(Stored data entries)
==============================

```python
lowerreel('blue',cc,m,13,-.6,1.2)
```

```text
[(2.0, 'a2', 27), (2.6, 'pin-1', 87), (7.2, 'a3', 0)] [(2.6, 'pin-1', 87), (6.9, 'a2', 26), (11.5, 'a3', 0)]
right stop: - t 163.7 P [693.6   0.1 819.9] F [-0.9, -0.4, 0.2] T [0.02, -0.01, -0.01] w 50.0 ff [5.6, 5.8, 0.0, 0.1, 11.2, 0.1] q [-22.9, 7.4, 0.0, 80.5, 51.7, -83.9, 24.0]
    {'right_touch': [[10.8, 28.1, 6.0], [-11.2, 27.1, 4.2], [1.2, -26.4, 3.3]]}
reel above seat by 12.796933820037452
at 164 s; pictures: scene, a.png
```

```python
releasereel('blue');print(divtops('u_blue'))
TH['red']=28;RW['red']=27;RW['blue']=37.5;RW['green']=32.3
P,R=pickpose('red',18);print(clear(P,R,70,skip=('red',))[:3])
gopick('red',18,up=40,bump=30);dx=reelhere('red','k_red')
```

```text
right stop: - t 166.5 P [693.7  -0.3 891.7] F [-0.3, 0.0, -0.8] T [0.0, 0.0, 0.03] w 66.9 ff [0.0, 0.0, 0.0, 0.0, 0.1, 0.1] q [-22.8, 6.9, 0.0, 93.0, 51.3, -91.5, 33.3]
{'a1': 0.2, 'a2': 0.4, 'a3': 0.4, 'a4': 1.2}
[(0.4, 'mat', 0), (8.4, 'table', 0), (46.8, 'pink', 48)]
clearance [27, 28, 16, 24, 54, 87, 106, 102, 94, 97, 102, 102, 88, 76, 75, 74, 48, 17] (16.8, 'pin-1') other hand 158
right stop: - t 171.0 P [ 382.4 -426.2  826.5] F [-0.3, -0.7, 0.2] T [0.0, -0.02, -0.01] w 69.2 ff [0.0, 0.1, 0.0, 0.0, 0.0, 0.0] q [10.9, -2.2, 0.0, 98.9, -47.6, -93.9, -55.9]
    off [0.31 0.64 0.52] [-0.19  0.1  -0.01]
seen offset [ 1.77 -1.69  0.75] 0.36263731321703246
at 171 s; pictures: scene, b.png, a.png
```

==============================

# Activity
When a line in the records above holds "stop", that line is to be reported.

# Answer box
right stop: - t 163.7 P [693.6   0.1 819.9] F [-0.9, -0.4, 0.2] T [0.02, -0.01, -0.01] w 50.0 ff [5.6, 5.8, 0.0, 0.1, 11.2, 0.1] q [-22.9, 7.4, 0.0, 80.5, 51.7, -83.9, 24.0]
right stop: - t 166.5 P [693.7  -0.3 891.7] F [-0.3, 0.0, -0.8] T [0.0, 0.0, 0.03] w 66.9 ff [0.0, 0.0, 0.0, 0.0, 0.1, 0.1] q [-22.8, 6.9, 0.0, 93.0, 51.3, -91.5, 33.3]
right stop: - t 171.0 P [ 382.4 -426.2  826.5] F [-0.3, -0.7, 0.2] T [0.0, -0.02, -0.01] w 69.2 ff [0.0, 0.1, 0.0, 0.0, 0.0, 0.0] q [10.9, -2.2, 0.0, 98.9, -47.6, -93.9, -55.9]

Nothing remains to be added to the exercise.